Oh, a footnote to all this: The policy was adopted in 2014 - under Obama.
4. Next, this type of intellectual corruption is pretty commonplace these days, but still it’s outrageous.
William Happer |
The emails show that Happer, who has claimed that carbon dioxide is good for humans and that carbon emissions have been demonized like "the poor Jews under Hitler," actively sought the help of the Heartland Institute, a notorious and brazen liar about climate change, in seeking to discredit the scientific reports on the subject coming out of NASA.
In the words of Matthew Nisbet, a professor of environmental communication and public policy at Northeastern University, "It's equivalent to formulating anti-terrorism policy by consulting with groups that deny terrorism exists."
5. One final outrage. Ryan Kirkpatrick is a student at West Park Elementary School in Napa, California. He's 9 years old.
On June 10, it was reported that after learning that some kids cannot afford lunch at school and have to take on debt, he used his saved-up allowance money to pay off those debts for his entire third-grade class - because, according to his mother, he wanted to make a difference. The total came to $74.50.

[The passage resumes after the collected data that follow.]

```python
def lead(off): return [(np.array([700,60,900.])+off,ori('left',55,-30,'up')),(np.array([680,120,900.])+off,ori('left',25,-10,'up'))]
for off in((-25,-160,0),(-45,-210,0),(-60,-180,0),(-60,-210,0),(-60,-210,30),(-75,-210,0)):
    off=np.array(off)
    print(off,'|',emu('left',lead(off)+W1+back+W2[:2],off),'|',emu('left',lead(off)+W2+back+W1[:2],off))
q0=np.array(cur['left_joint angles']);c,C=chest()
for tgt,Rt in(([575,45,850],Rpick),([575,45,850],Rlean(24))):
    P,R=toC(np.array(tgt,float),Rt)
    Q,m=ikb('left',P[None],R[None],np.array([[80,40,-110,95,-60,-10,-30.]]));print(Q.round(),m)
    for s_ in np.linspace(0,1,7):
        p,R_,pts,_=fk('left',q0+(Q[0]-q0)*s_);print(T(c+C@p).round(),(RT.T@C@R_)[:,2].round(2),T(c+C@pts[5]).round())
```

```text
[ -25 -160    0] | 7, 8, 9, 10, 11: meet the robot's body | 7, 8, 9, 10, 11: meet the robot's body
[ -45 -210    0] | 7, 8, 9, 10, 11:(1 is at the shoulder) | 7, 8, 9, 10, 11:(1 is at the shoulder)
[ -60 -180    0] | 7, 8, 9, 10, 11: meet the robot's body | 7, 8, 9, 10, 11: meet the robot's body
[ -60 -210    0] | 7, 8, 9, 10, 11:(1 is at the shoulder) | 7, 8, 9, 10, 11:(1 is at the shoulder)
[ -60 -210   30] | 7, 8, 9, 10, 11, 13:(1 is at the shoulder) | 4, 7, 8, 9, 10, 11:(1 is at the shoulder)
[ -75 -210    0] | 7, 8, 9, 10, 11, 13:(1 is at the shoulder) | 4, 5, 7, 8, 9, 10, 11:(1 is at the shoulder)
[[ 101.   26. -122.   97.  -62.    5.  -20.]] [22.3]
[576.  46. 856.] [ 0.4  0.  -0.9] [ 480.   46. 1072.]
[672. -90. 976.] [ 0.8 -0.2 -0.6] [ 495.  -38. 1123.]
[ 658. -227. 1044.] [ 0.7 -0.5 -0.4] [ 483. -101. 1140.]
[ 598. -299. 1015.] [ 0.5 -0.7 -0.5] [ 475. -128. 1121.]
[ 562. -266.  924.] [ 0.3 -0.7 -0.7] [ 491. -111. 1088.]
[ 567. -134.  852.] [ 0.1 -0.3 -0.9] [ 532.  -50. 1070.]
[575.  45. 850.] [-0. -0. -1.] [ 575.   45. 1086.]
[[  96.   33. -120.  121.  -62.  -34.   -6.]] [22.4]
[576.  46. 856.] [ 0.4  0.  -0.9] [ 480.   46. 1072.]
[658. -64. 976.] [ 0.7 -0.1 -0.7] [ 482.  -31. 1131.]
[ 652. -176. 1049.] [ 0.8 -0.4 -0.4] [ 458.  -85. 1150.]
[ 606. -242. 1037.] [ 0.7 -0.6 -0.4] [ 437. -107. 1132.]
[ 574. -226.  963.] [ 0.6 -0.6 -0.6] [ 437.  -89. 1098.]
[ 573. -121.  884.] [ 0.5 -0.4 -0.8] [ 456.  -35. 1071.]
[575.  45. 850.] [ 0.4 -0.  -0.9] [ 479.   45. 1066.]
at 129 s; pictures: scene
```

So why is this an outrage?
Ryan Kirkpatrick |
Make no mistake, Ryan Kirkpatrick did a good and kind thing. The Outrage is not in what he did - it's in the fact that such an act is ever necessary.
And bear in mind that this comes at the same time that the federal minimum wage has passed an ignominious milestone: It has been stuck at $7.25 an hour since July 24, 2009 - and as of June 16 it had gone the longest time without an adjustment since the program was enacted in 1938. In fact, the purchasing power of the minimum wage has been declining since it hit its peak in February 1968 - that's a 51-year long decline in purchasing power.

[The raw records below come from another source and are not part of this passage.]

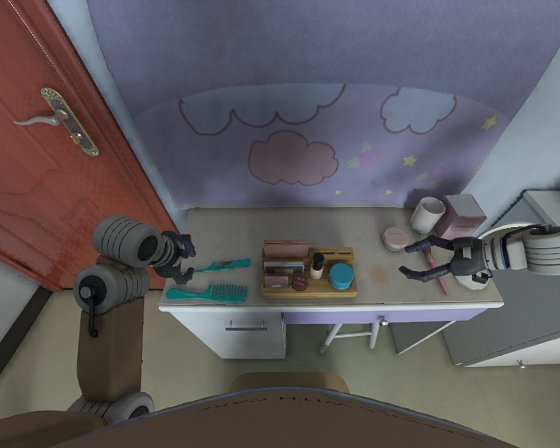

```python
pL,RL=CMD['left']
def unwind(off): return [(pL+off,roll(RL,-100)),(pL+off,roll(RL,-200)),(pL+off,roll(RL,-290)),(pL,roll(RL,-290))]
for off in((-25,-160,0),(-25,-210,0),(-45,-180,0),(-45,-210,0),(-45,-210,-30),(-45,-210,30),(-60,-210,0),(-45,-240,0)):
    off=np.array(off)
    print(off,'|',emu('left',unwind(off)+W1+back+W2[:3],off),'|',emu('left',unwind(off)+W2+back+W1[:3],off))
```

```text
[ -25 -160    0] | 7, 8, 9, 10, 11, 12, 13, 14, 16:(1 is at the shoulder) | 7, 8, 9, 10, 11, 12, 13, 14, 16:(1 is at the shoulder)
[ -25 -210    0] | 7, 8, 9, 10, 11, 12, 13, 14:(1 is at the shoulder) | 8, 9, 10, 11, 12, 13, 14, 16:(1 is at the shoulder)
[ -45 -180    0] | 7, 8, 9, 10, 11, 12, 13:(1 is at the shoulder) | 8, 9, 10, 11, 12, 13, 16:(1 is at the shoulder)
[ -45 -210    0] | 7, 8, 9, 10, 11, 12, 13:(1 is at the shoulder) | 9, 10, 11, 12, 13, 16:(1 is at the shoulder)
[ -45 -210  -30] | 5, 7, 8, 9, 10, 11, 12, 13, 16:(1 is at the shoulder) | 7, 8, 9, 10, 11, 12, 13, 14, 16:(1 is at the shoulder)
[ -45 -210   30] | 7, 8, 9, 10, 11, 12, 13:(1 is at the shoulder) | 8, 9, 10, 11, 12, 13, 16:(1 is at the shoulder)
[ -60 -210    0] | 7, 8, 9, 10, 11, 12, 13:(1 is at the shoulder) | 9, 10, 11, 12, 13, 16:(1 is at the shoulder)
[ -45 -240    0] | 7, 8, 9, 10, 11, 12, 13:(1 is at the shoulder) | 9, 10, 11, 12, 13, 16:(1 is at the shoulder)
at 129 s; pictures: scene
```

A majority of states now have minimums above the federal level, but even in those, only three now have minimums above $11.50 an hour - a figure which offers purchasing power slightly below that of the federal minimum those 51 years ago. It's 51 years to get exactly nowhere.
Meanwhile, in 21 states the paltry, miserly, federal minimum is still the standard.
And we're all supposed to believe our economic lords and masters when they tell us the economy is doing great.